Pretty Weeds

We strolled through the neighborhood, he in his bike helmet, me not. Chattering away, he admired the signs of spring–green grass, flowers, trees leaving out, and a weed.

It stood high in the ditch at the end of our street, proud and purple and almost as tall as my 8-year-old son. The multiple buds bloomed right in front of him as he commented on its beauty.

It’s a weed, I said. I hated to tell him.

A weed! But it’s so pretty, how could it be a weed? He exclaimed with a stricken, surprised look washing over his face.

You can tell by the leaves, how fast it grows, and the strange spiky leaves. It will also come up out of the ground quickly when you pull it. It is tall, but not well rooted. 

The look on his face saddened me. He’d been showing me something beautiful. Maybe he felt foolish for admiring a weed. Maybe he was just surprised, but I struggled wondering if I needed to point out that the flower was not a weed.


Days passed since this encounter with the flower that was really a weed. I remembered it this week as I ambled back from a morning walk and discovered three tall weeds about to bloom in our flower beds.

Grabbing the gloves, I went to pull them and they came out so easily I was surprised. Their blooms were set to burst numerous flowers while my roses, the real flowers, are struggling.

What makes a weed a weed? I thought. By definition, it is a plant that is unwanted or one that is invasive, blocking out cultivated plants. Usually fast growing.

So, it’s just an unwanted, fast growing plant? Makes me feel a little sad for the weed to be so judged! The purple weed was kind of pretty, except when I remember the spiky, ugly leaves and how they overtake a flower bed or lawn. Being untrained, I often don’t recognize them until they are obviously not what I want growing in my lawn.

Its much the same with spiritual weeds in my own life. At first its hard to tell what they are, especially if I am not reading my Bible or practicing confession in my daily life. Something unwanted starts growing and I don’t notice until its big and really needing to be pulled!

The weeds can look pretty, I can even feel sorry for them because they don’t measure up. I can nurse them in pity, but they choke out the good things, the cultivated garden I want my life to be spiritually.img_6459

The weeds were mowed down a few weeks later by the neighborhood lawn care crew. They are not gone, just mowed down for a while until the time it takes them to grow back.

The struggle is real and constant. Growing a cultivated garden takes more work.

But, I think I’m going to enjoy my roses a bit more than the weeds that try to choke them out.

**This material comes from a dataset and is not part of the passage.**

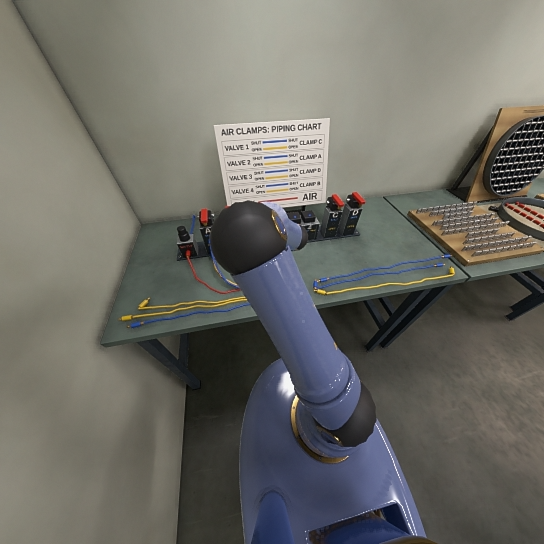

2 thoughts on “Pretty Weeds

  1. Your post reminded me of something I read in my studies a very long time ago – a weed is simply a plant you don’t want in your garden. One person’s rose is another’s weed. Here in Oak Lawn we have the dreaded horrible invasive Creeping Charlie. No one with an established garden lives without it unfortunately and the battle is never ending. However, in Virginia where my sis lives, it is a lovely under story ground cover. I designed a garden for her and a few of her friends. We took walks in her neighborhood so she could show me what she really liked and we passed a brand new front yard garden in which this awful stuff was planted under a new baby tree. It’s like its blue flowers were laughing at me when I spotted it. Even though it’s not a weed in Virginia, likely because of the seriously high clay content, so red you could make a bricks out of it, I did not put it in any of my Virginia designs. To me it will always be a weed.


    1. Laurine, you are so right! I looked up a little more on weeds and it is in the eye of the beholder–“a plant in the wrong place.”
      You have much more experience gardening than I do. We are learning for the first time as first time home owners. It’s a long process.
      I’m always sad when an analogy breaks down because I love analogies!